Money Mistakes To Avoid In Your 20s

Updated: Aug 13


As older Gen-Z and young millennials navigating a fiscally complex world (we're talking about you, gas prices and NFTs!) the world of finance can seem daunting.


Sure, we want to “live our best lives” now but there's also the urge to be responsible with our earnings.


The good news is we have a blueprint on what NOT to do based on the experiences of older generations. And sure, times are different but there are a few things that stay the same. By avoiding these financial mistakes that are typical for most 20-year-olds you can begin to build the foundation for long-term financial stability.



Avoid Selling Property



Generational wealth is a hot topic. But many don’t realize they’re sleeping on a gold mine. Though this may not apply to everyone, consider this advice if you fall into this category.


Some children will inherit land after their parents pass away. It may not be a large property in terms of acres but please know, land of any size is gold!

Land is one of the few assets which appreciate in value! Many persons make the mistake of selling land when they fall on hard times or put it up for collateral for investments they aren’t sure about.


Whatever you do, do not sell your land.

I can assure you that a wealthy person will attempt to undervalue your property and buy it for a fraction of what it’s really worth.

Resist this temptation.

When you or your offspring are in a better financial place, your land can be used to create sustainable and profitable income properties. Duplexes are a great way to continue living on your land mortgage-free! But, duplexes and income properties are a whole other topic for another post.

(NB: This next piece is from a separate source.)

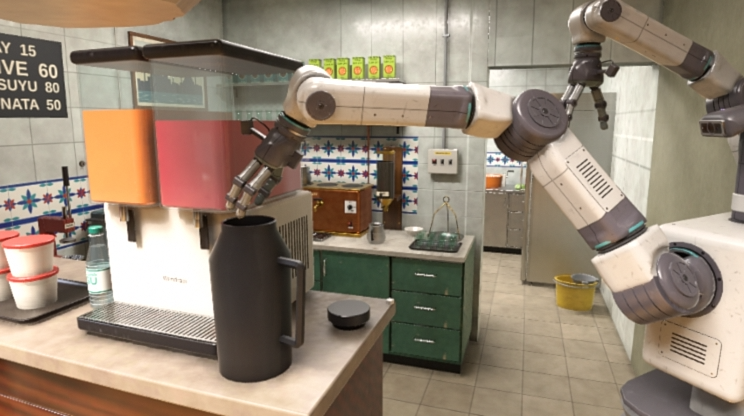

Other assets that do not lose value or are slow to depreciate are gold jewelry and art. Also, if you have an old typewriter or rotary dial telephone, do not sell or discard them. Twenty years from now, they can be auctioned off for thousands of dollars. Old chinaware and pottery, as well as coal pots, also fall into this category. A good rule of thumb, if you cannot find it anywhere else online, DO NOT SELL!


Investments… For Beginners

No matter how small, investments you make now will pay off in the long run. You’re a far cry away from retirement. Time is literally on your side.


Though the yield is slow, speak to a bank representative about CD’s. A CD is a savings account that yields higher interest rates than your typical savings account. However, you must leave the deposit alone for a substantial period without withdrawals.


This is a good way to get your foot in the door for investments. Some other ways to begin investing is through apps such as WeBull and Acorns. Once you’re comfortable with these, you can start looking into more profitable means of growing cash.


NB These are investment options for beginners. There are more profitable (and riskier) ways to invest.


High-Interest Credit Cards

No matter how tempting, high-interest credit cards ALWAYS end up hindering your financial journey. So, avoid them at all costs. That’s it. No fancy language or witty explanations. Just don’t do it.

But if you did bite the bullet, just remember, slow and steady wins the race.

Halt all automatic purchases on your card and commit to paying a little over the minimum payment each month.




Getting Caught Up In Not Having A Savings

I know, I know. We’re frequently taught how important having a savings is. Yet, many millennials do not have 10% of their salary, or 6 months worth of income saved up to assist them when times get tough.


However, do not make the mistake of losing sleep over the lack of a savings balance. The truth is, many persons are not in a position to save what is required. Persons who write blogs on savings take for granted that people are doing what they can with what they have. Not every one is honest about their financial situation.


It’s important to be gentle with yourself. Do not focus on the amount you are saving, focus on consistently saving what you can. That may be 3% to 5% of your income, and for many persons, that really isn’t much. But, rest assured, you’ll eventually get a handle on your income and expenses by employing side hustles and minimizing debt and expenses. When you do, you will be able to save a substantial amount.


For now, the goal is to get into the habit of treating your savings just like taxes or tithe. That way, when you do have a better financial footing, saving will come naturally to you.


Not Having A Budget



Budgets sound scary, I know. They don’t have to be. Open up a simple excel sheet. Type in your gross income. Under your gross income, type in your expenses from highest to lowest. Total your expenses. Subtract the total expenses from the income then, voila. You’ve just created a simple budget.


NB Take it a step further by leaving the money for your expenses in a separate bank than your savings account. Yup, it makes a difference!


I know some may have more complex budgets, but if you’re a newbie to money management, all you need is a visual idea of what you have, and what you don’t have. This sets the foundation for more complex money tasks like taxes, investing and savings.


I hope this article proves helpful to some 20-something-year-old out there. Adulting is hard! But guess what? You GOT this!